Лезвие, которым пользовался если не весь десантный отряд, то уж наверно расчет хорсенской сорокапятки в полном составе, с жутким скрежетом брало мою многодневную щетину. Легче было б выбриться топором.
Кончив бриться, я умылся из той же крышки от котелка и сел на свою койку.
— Лекпом, — спросил я, — можно выйти из лазарета?
— Зачем тебе?
— Хочу посмотреть, похоронили или нет… товарища одного…
— Лежи, — сказал Лисицын, занятый писаниной за своим колченогим столиком. — Какого товарища? Фамилия как?
—&NBSPШамрай.
Он посмотрел на меня и сказал:
— Шамрая похоронили. В братской могиле.
Я нашарил ногой под койкой один из своих ботинков и тихонько выдвинул. Тут хлопнула дверь, к нам в «палату» спустился командир отряда, сопровождаемый врачом. Встал в проеме двери, плотный, широколицый, чернобородый, сузил монгольские глазки, привыкая к керосиновой лампе после света дня. Лисицын делал мне знаки энергичными кивками и поднятием бровей: ложись, мол. Но я продолжал сидеть на койке, уставясь на капитана. Он был в неизменной своей кожанке, в брюках, заправленных в сапоги. Он казался мне воплощением всей романтики, заключенной в книжках моего детства. Врач указал на Петрова, капитан прошел к его койке и сел на табурет, пододвинутый шустрым лекпомом.
— Ну что, Григорий? — сказал он. — Ущучили тебя финны?
— Да я, товарищ капитан, не нарочно ведь, — пустился тот оправдываться, словно нашкодивший первоклассник, — я только чихнул…

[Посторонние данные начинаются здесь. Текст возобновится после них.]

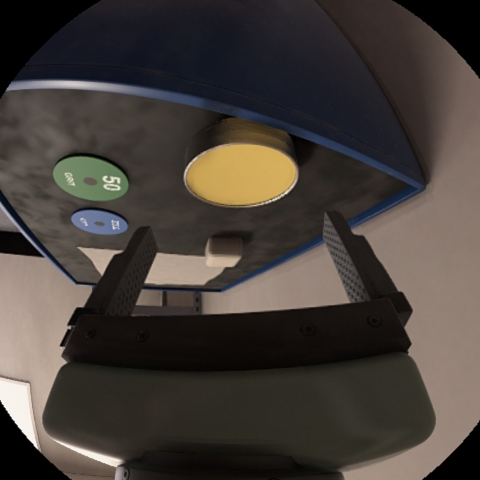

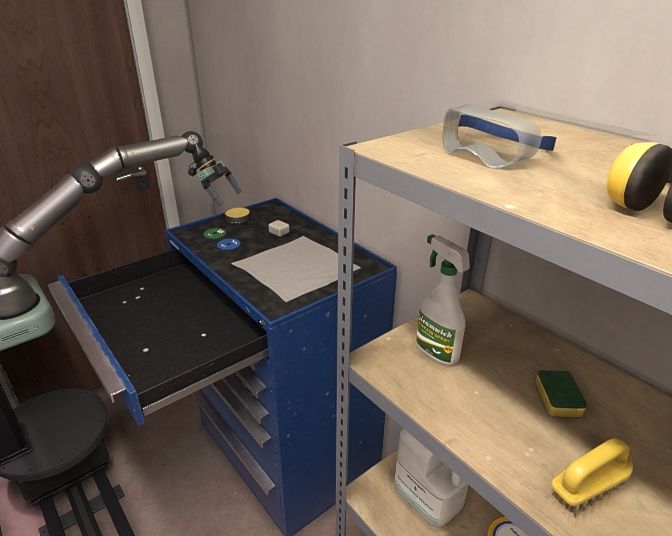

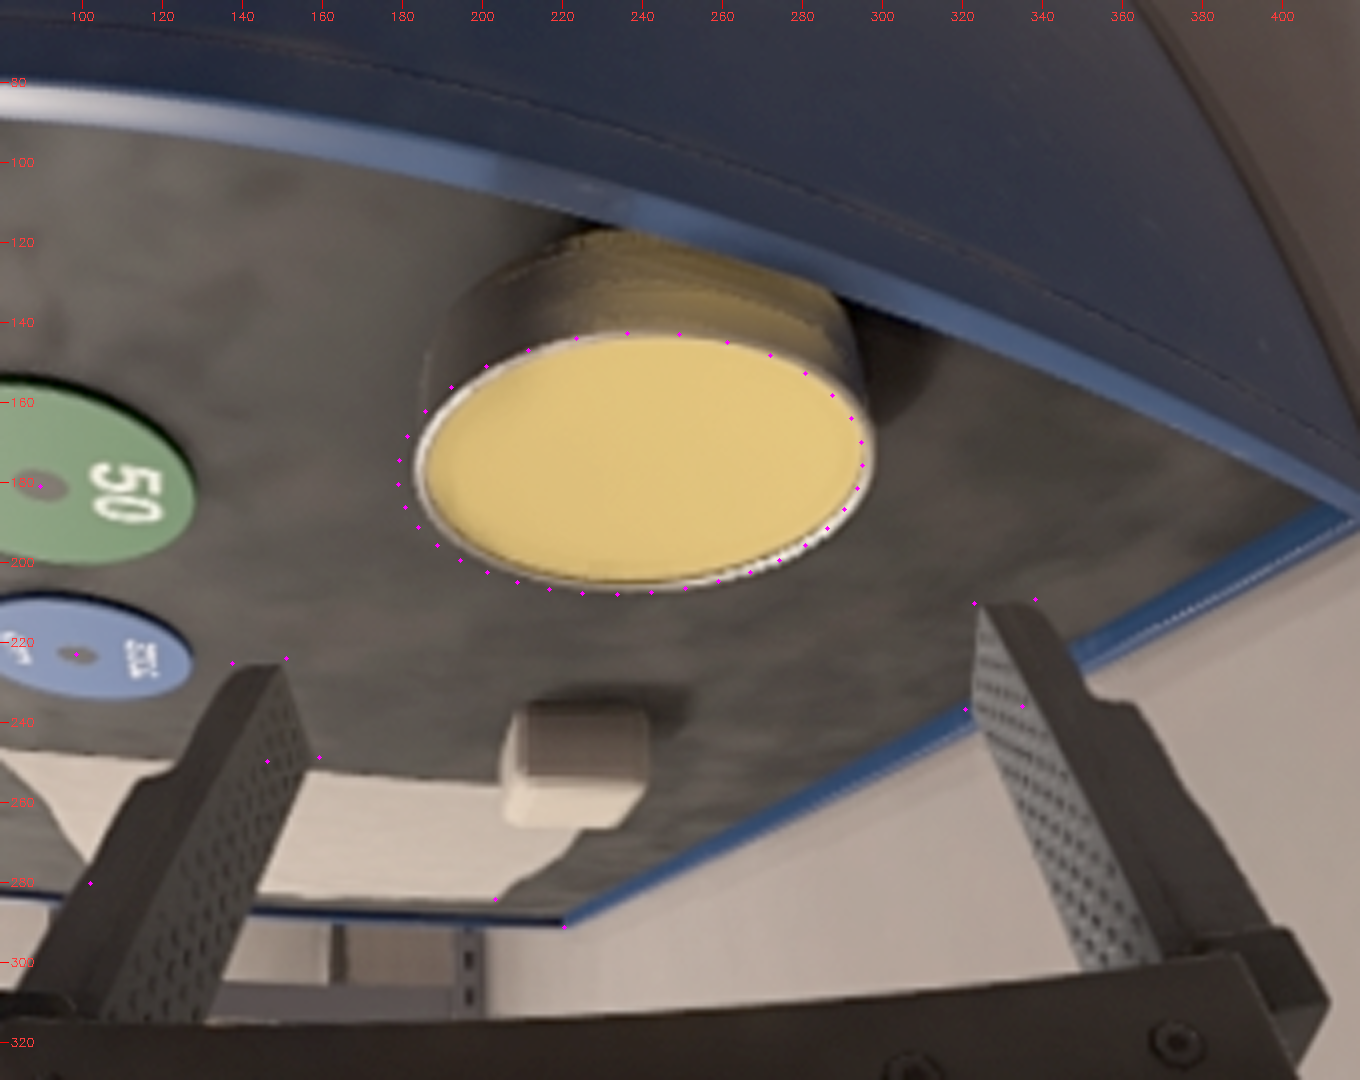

— На противника нельзя чихать, — усмехнулся капитан. — Противник у нас не дурак. Знает, кто ему причиняет урон. Потому и ущучил тебя.
— Да я же не на противника чихнул, а…
— Ладно, ладно, — прервал его капитан. — Шуток не понимаешь, брат Григорий. Серьезный мужик. Сколько еще думаешь проваляться?
— Не меньше двух недель требуется, чтобы кость срослась, — ответил за Григория отрядный врач.
— Может, все-таки в госпиталь его отправить?
— Нет нужды, товарищ капитан. Срастание кости нельзя ускорить. Естественный процесс.
— Естественный, говоришь? Это хорошо. — Капитан поворошил свою буйную, на весь Гангут знаменитую бороду. — Это очень хорошо. Ты не торопись, Григорий.
— «Кукушки» же, товарищ капитан. «Кукушек» надо сымать.
— Поснимаешь еще. Мы, брат Григорий, уходим в жесткую оборону, ясно? Укрепляем наши скалы. Так что не торопись. Сращивай спокойненько свою кость.
Он поднялся, подошел к койкам гунхольмовских десантников. Один из них спал, всхрапывая, а второй, рыжебородый, попытался лихо отрапортовать, что, дескать, младший сержант Приходько временно выбыл из строя по причине боевой обстановки, но капитан утихомирил его. Поговорив с гунхольмовцем, он напустился на Руберовского:
— Для кого я приказы издаю? Почему не выполняешь приказ?
— Виноват, товарищ капитан, — жалобно сказал тот.